To this admission, I felt a concern, yet quite uncertain as to what it really meant.

“My mates are dying because there aren’t any forest people left. They all killed themselves in their internal bickering. We can’t breed among ourselves and it is only the humans, who would willingly breed with us can keep us alive. I followed you and my instincts told me that you are like the forest people, innocent and one with nature. I wanted to lure you away so that many years later, you could help us breed and survive. But now that I have met you, and I know what a kind creature you are, I leave the decision to you.”

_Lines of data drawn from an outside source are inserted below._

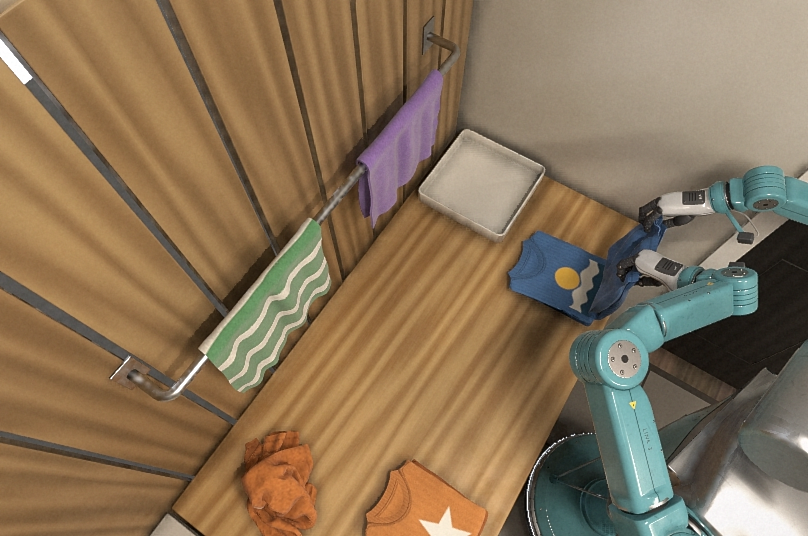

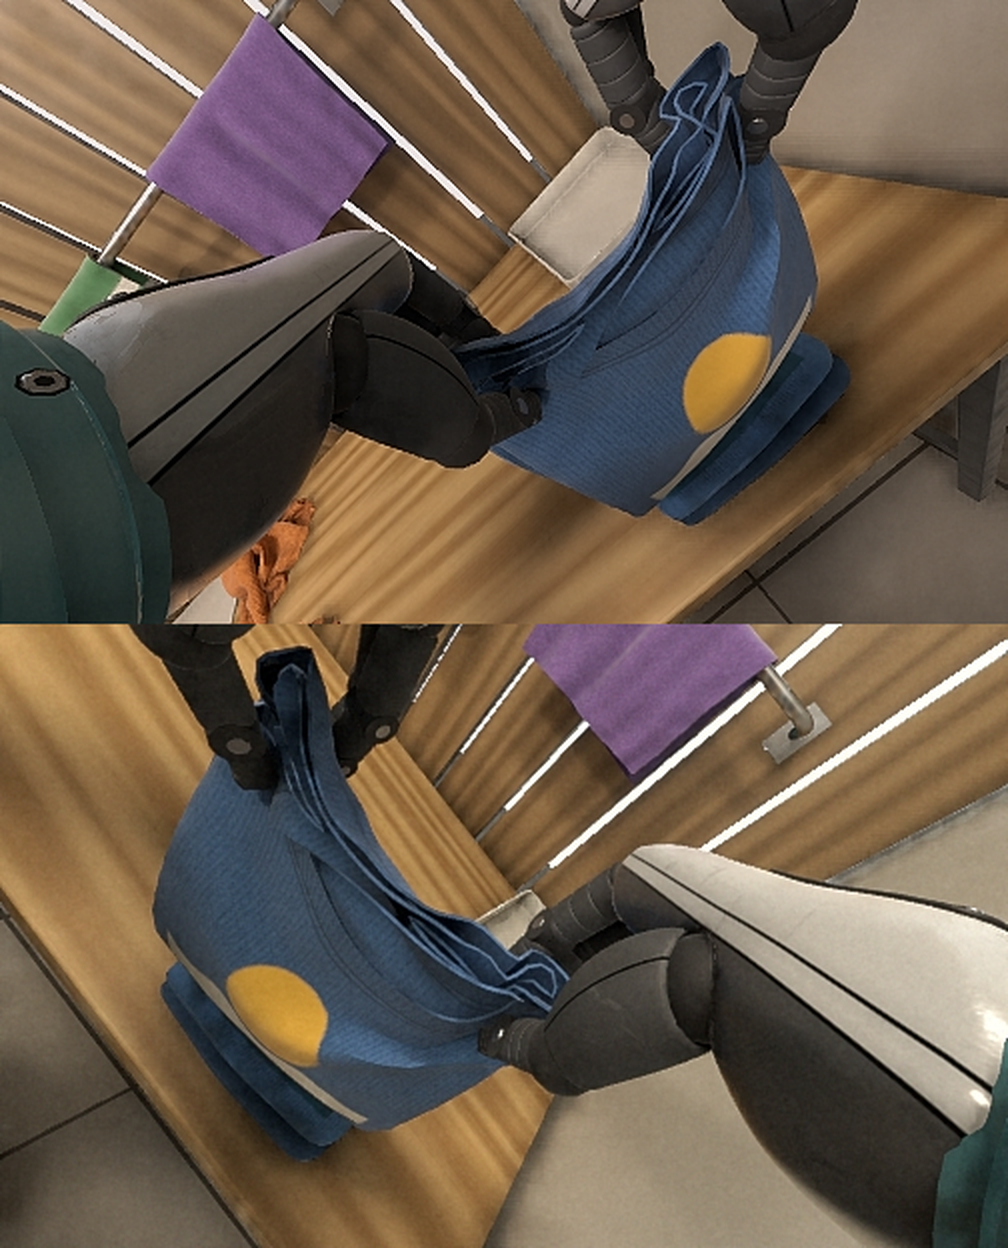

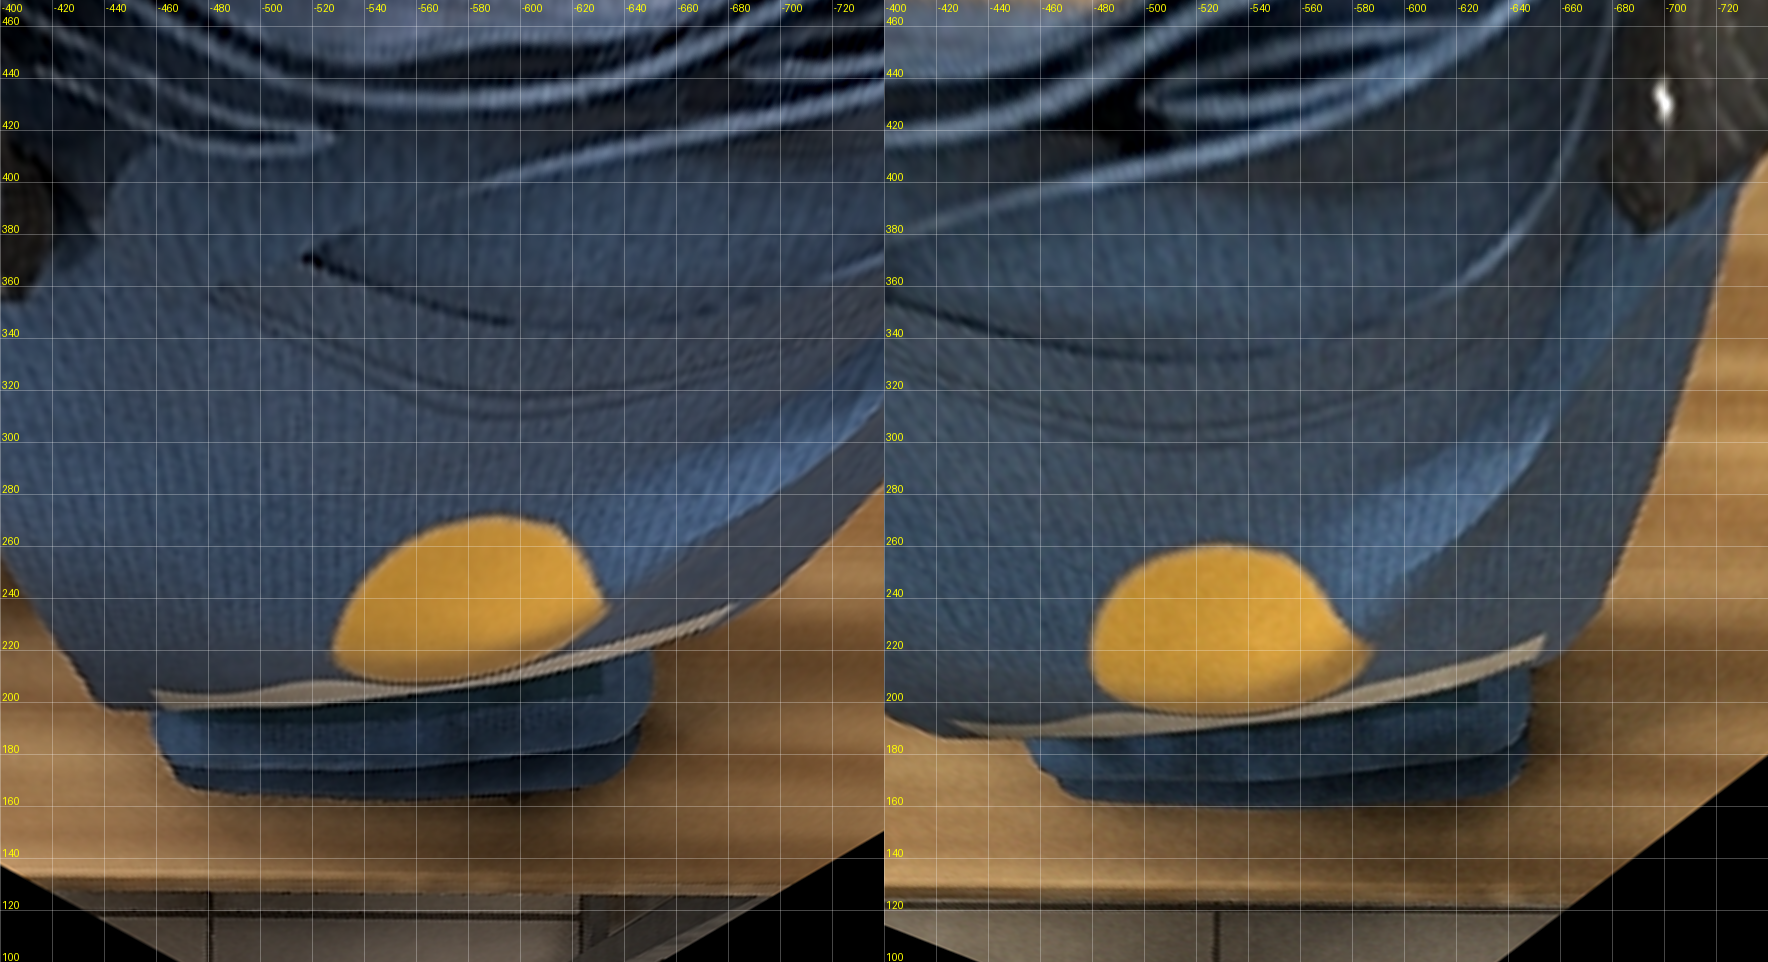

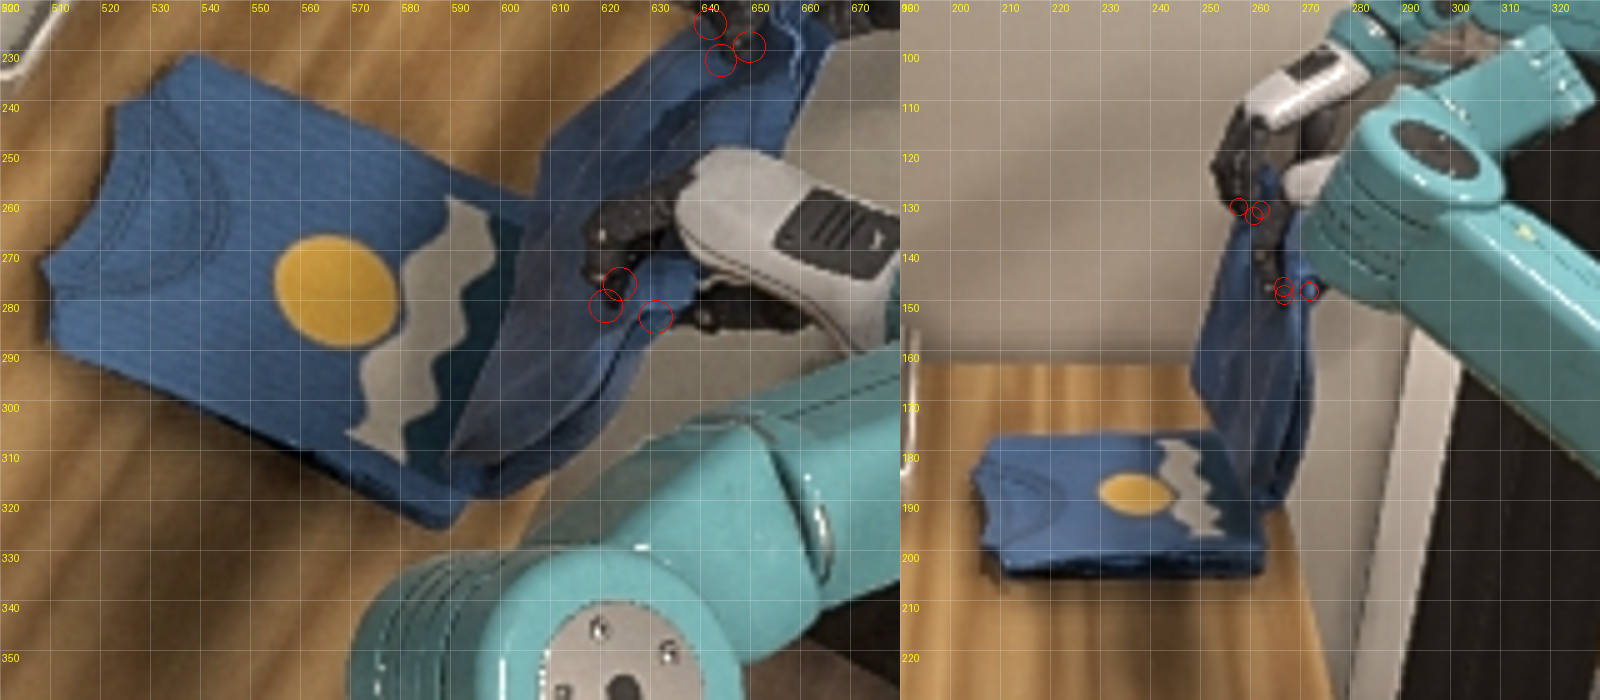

As a 12 year old, Mr. Wolf’s words did not mean much. The only bit that I really understood was that I was to go away with him and that would mean, I wouldn’t be able to see my family. Mr. Wolf had all the mark of a gentleman but then he was an animal. For a 12 year old, I must say, I had my wits intact. I told him that I needed time to think. After I met my sick grandmother, I could on my way back, provide him with my answer. Mr. Wolf, had a sly smile on his face and that was when he looked more of an animal than he had since I met him. He said, “By all means, young lady, take your time.”

I nodded at him and moved on towards my destination. He called out and said, he would wait for me at the exact same spot. I reached my grandmother’s house when the moon was bright and shining. My grandmother, who was sick, was overjoyed to see me. I gave her all the food and gifts my mother had sent for her. I was anxious and my grandmother was quick to notice that. My grandmother, looked into my eyes and said,” What is it my dear? You look exactly like your father, you are worried. Out with it now!”

My grandmother was a brave woman. She had brought up my father all by herself and worked very hard until a few years back when age caught up with her. Nothing escaped her knowing eyes. It was matter of minutes before I related the entire story to her. I expected her to laugh at me because I mentioned about a talking Wolf and the breeding deal that he extended to me. I told her, I couldn’t go back home now because he would be waiting for me. She listened to me with all seriousness that surprised me. She told me the only thing to do under such trying circumstances was for me to stay on with her. I was ecstatic to hear this and nearly jumped out of my red hood, which by the way, I never take off; even when I am sleeping.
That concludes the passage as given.